Due in uno. Che cosa è e che cosa fa l’io che pensa?
p. 103-109
Texte intégral
1Nelle pagine che seguono riprendo le riflessioni di Hannah Arendt sulla nozione di pensiero e di persona. Si tratta di riflessioni che in molti aspetti sono affini ai dibattiti novecenteschi sull’io, ma che si prestano bene a tracciare una possibile teoria originale della soggettività, anzitutto perché vengono raramente prese in considerazione dalla letteratura canonica sulla questione del soggetto1; in secondo luogo perché, pur partendo da una prospettiva heideggeriana2, presentano una visione dell’io piuttosto “forte”, e si distanziano per questo dall’accentuazione – tanto tedesca contemporanea quanto ermeneutica e postmoderna3 – della finitezza, fragilità e gettatezza dell’io.

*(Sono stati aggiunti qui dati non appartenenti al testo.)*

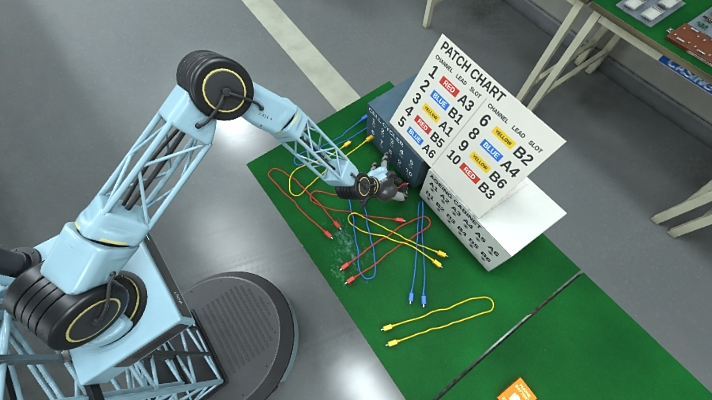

2Il mio intervento è strutturato in tre parti. Nella prima riassumo brevemente le tesi di Arendt sull’io in La vita della mente4 e in Alcune questioni di filosofia morale5. Si tratta di tesi che sorgono da riflessioni di natura politica e morale e da un profondo confronto con la filosofia antica, in particolare socratica. Nella seconda accenno – rifacendomi all’interpretazione hegeliana della soggettività socratica – ad alcuni limiti dell’argomentazione arendtiana, in particolare la critica del platonismo. Nell’ultima parte cerco di integrare la visione arendtiana dell’io come pensiero e dialogo con quella hegelo-platonica di “pensiero oggettivo”.
1. Che cosa è l’io?
3“Due in uno” è il titolo di un paragrafo di La vita della mente in cui Hannah Arendt interpreta il pensiero platonicamente come “dialogo dell’io con se stesso” e l’io come “esser due in uno solo”. L’analisi di Arendt si riallaccia programmaticamente a La banalità del male6 e criticamente a Vita Activa7. In Vita Activa Arendt criticava la tradizione della metafisica che si è concentrata sulla contemplazione trascurando l’azione. Ne La vita della mente ripropone invece l’interrogativo metafisico sulla natura dell’attività spirituale ponendo le seguenti questioni: che cosa facciamo quando pensiamo? Dove ci troviamo?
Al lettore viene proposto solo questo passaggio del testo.